Musicking through Iconography

Panel: Musicking through Iconography

Friday, May 17, 2019, 10:00 AM – 12:00 PM
University of Oregon, Collier House

All Musicking events are free and open to the public. All events are subject to change

 

The Construction of Conflicting Jewish Identities: Two Multimedia Performances in the Cantigas de Santa Maria

Emily Korzeniewski, Yale University

The Cantigas de Santa Maria (hereafter CSM) recast several Marian miracles in a manner reflective of Alfonso X’s Castilian court in the thirteenth century. Scholars across the disciplines of history, literature, and art history have sought to interpret the diverse and often negative representations of Jewish characters in the collection of miracles compiled at Alfonso’s seemingly inclusive court; their approaches consider Alfonsian laws, shifts in Christian theology, and contemporaneous sets of Marian miracles. I argue that the dynamic relationship of text, image, and music in CSM reflects a negotiation of difference between unconverted Jews, converted Jews, and appropriated pre-Christian Hebrew figures. Drawing from Alison Campbell’s analytical framework, I present case studies of two cantigas (Cantigas 4 and 6) that recast previously-circulating miracles. Both songs villainize a primary Jewish character and portray secondary Jewish characters ambiguously. I first approach the cantigas through a close reading of the text, with attention to the terminology used to designate Jewish figures. I then consider how the illuminations retell the miracle by foregrounding certain scenes or depicting alternative versions of the miracle. Finally, I argue that the repeated refrain further complicates these visual and textual performances. In CSM’s threefold recasting of these miracles, counterpoint between the performative media navigates two incompatible ideologies: culturally pervasive antisemitism and theological ties to Judaism at the origins of Christianity.

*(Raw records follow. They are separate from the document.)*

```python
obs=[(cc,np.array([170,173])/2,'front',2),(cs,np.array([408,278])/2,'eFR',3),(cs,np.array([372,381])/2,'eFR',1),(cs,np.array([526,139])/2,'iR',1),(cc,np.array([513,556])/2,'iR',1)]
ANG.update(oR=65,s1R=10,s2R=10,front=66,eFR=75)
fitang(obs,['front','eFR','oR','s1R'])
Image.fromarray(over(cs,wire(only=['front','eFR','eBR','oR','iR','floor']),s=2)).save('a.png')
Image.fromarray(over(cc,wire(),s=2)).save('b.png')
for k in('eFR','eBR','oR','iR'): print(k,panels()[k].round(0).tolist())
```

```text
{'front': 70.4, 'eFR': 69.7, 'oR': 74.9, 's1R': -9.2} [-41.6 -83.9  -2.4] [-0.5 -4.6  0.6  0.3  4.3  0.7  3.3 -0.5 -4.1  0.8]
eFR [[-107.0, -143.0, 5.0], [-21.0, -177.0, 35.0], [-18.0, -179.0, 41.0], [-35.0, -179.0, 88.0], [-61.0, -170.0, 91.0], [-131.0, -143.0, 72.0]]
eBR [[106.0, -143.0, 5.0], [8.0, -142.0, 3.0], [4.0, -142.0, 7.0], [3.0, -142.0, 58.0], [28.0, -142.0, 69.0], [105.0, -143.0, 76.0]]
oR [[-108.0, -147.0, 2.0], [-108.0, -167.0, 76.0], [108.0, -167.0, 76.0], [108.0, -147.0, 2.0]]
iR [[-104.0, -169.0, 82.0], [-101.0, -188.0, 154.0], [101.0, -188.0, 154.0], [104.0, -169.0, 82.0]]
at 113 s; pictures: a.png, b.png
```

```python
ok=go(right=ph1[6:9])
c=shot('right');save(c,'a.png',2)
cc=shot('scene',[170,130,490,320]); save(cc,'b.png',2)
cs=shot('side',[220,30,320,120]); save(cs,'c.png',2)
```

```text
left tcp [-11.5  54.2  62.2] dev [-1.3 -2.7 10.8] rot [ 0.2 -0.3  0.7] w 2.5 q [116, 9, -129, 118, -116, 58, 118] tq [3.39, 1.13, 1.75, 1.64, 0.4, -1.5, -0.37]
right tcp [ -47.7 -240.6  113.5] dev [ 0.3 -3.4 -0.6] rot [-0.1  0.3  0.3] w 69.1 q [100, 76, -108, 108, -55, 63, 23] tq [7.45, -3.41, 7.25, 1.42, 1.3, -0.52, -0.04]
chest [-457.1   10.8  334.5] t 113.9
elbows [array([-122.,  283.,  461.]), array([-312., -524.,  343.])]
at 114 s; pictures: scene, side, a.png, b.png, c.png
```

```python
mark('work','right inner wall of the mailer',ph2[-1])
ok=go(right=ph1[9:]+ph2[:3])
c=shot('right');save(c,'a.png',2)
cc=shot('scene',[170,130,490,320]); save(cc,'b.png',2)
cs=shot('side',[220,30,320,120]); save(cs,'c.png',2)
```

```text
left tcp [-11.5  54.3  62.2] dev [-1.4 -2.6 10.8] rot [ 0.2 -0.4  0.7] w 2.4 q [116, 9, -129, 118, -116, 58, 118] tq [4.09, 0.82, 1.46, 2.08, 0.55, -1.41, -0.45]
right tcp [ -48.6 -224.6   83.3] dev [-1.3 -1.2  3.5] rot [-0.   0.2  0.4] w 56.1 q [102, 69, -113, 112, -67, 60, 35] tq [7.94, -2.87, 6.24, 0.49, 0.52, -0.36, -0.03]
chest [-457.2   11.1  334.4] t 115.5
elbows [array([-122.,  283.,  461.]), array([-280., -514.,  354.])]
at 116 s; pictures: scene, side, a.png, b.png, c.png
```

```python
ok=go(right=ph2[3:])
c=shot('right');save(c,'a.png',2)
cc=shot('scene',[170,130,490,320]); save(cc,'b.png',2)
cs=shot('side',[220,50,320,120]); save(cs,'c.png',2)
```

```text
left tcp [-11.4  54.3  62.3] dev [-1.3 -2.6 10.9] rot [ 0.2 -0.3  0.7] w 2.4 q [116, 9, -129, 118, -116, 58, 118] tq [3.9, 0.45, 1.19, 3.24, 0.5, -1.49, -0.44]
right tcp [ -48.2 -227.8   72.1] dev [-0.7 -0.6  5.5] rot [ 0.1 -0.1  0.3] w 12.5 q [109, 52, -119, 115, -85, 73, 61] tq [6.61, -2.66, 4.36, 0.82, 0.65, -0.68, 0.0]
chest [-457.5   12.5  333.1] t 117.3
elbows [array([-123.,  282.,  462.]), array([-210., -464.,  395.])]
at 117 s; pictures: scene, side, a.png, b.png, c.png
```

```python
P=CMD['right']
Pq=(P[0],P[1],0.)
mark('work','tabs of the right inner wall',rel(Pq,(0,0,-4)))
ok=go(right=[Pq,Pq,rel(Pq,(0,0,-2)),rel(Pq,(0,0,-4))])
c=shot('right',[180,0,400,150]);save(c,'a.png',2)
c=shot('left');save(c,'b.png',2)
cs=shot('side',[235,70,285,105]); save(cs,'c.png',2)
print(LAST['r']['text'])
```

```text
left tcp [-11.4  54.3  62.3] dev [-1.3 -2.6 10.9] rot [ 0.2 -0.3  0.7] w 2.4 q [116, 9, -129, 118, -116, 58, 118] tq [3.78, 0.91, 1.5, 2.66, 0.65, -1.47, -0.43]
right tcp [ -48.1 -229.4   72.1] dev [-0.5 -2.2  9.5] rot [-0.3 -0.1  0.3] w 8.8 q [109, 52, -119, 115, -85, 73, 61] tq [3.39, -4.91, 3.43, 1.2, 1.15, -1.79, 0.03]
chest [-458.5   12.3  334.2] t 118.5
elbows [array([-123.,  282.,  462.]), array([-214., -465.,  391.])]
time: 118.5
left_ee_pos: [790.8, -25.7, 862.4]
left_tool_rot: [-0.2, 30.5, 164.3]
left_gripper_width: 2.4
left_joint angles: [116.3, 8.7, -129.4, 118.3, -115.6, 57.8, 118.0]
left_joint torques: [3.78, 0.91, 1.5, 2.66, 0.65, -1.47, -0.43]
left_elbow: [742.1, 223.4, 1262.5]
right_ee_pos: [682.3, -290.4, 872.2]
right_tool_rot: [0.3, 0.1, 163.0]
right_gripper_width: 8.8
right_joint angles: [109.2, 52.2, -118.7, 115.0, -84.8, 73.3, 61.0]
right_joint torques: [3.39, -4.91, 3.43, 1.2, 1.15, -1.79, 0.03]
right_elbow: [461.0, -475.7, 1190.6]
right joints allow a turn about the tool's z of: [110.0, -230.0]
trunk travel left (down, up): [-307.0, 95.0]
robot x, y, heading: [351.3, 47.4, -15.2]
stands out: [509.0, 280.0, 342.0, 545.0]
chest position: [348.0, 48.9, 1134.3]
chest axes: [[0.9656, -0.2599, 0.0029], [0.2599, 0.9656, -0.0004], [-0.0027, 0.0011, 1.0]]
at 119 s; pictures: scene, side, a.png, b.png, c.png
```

Emily Korzeniewski is a first-year Ph.D. student in historical musicology at Yale. She completed her master’s thesis on the fourteenth-century poet-composer Guillaume de Machaut at the University of Oregon, under the advising of Dr. Lori Kruckenberg. Her current research interests include Guillaume de Machaut, multimedia presentations in manuscripts, and early developments in mensural notation.

 

“A Distance, an Absence, an Exile”: Charles Taylor, Ars Perfecta, and the Metaphysics of Performance Practice”

John Ahern, Princeton University

Recently in sociology and religious studies, scholars have focused their attention on secularization and its lived reality, what Charles Taylor has called secularity’s “conditions of experience.” Taylor’s etiology is useful for understanding the epistemological challenges for historians who look back at a pre-secular era from a secular era, through a secular gaze—for religious and non-religious alike. I would like to use some of the insights from Taylor to understand the implicit metaphysics of our performance practice, particularly performances of ars perfecta and stile antico music from the fifteenth-seventeenth centuries. I will compare common recordings of Josquin, Brumel, Palestrina, and Tallis with and against artistic portrayals on woodcuts, frescoes, and paintings, particularly Praetorius’ Syntagma Musicum and Saronno’s dome at the Santuario della Beata Vergine. The juxtaposition yields an intriguing hypothesis: while our recordings seem at pains to suppress gesture and rhetoric in this “spiritual” music, contemporaneous artistic portrayals of musicking in church hint at a theology entirely foreign to our secular episteme, a theology comfortable with much more textural heterogeneity and rowdy, near-chaotic polyphony. Routinely, artistic portrayals of polyphony show people who are actively resisting the physical boundaries that the cathedral imposes, rather than consonant with or imitative of the architecture. If this strikes us as dissonant with the serene spirituality of the music may, that may, in fact, be a by-product of our own metaphysical conditions within secularity. I will draw on some of the descriptions of sacred music in Carlerius, Tinctoris, Bardi, and Morley.

John Ahern is a Ph.D. student at Princeton University studying late Medieval and early modern music. My two primary areas of research are the musical features of 15th century composers Busnois, la Rue, and Josquin, and the history of music theory in treatises by Tinctoris, Zarlino, and Lippius. I am interested in exploring surface features of counterpoint so theorists can expand the typical sorts of parameters for formal and stylistic analysis. My broader interests include Plato, Boethius, Medieval rhetoric, Steve Reich, theology, and aesthetics.

 

Beverly Taflinger, Respondent

Beverly Taflinger is a musicologist and a classically-trained singer. She is currently completing her PhD in Musicology with a supporting area in Vocal Performance at the University of Oregon. Her dissertation focuses on the effects of the myth of genius on women composers in the nineteenth century. She takes an interdisciplinary approach to research, considering musical issues through the lenses of social history, philosophy, literature, and feminist studies. Her work is primarily centered on music and musical culture of the long nineteenth century, and women in music from the middle ages to the present day. She holds a Master of Music Performance from the University of Nevada, Las Vegas and a Bachelor of Arts in Music and Interdisciplinary Studies from Fort Lewis College in Durango, Colorado.